Hay muchos especialistas en Medicina que respaldan a Pàmies. Hoy mismo, se celebra en Balaguer la Feria de Alimentación y Salud en la que de 20 conferenciantes, 10 son médicos. También hay famosos que han usado sus brotes verdes ilegales para tratarse (Di Stefano, Mercedes Milá…) o para cocinar, como el tres estrellas Michelin Quique Dacosta o Ferran Adrià.

Pero Pàmies no sólo rema a favor de este edulcorante natural. A medida que habla, nos enseña otro de sus tesoros botánicos: la planta llamada kalenchoe. Este arbusto de hojas carnosas, conocido vulgarmente como “colombiana”, es su remedio para ayudar a que los enfermos de cáncer regeneren el tejido celular. Su propuesta, comer las hojas frescas -recuerda al formato del aloe vera, pero sabe a almendra verde-, levanta ampollas entre entusiastas y detractores de la medicina alternativa como complemento de la tradicional.

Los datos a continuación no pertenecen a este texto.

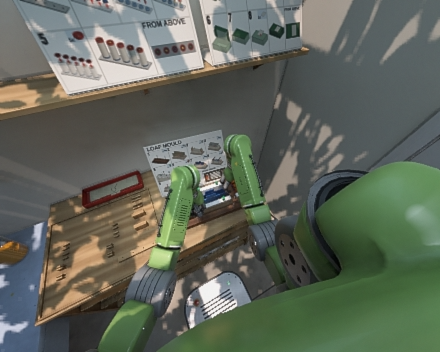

Pero el caballero de la stevia tiene más frentes abiertos. Afronta expedientes sancionadores por vender la planta seca, inspecciones de Sanidad cada dos por tres y un juicio por impulsar la marihuana como herramienta terapéutica. Pero a él poco le importa. Arranca un par de hojas, las masca y nos mira fijamente con sus ojos azul cielo que no dejan lugar al miedo. Tiene una determinación y nadie le va a frenar: la revolución dulce triunfará.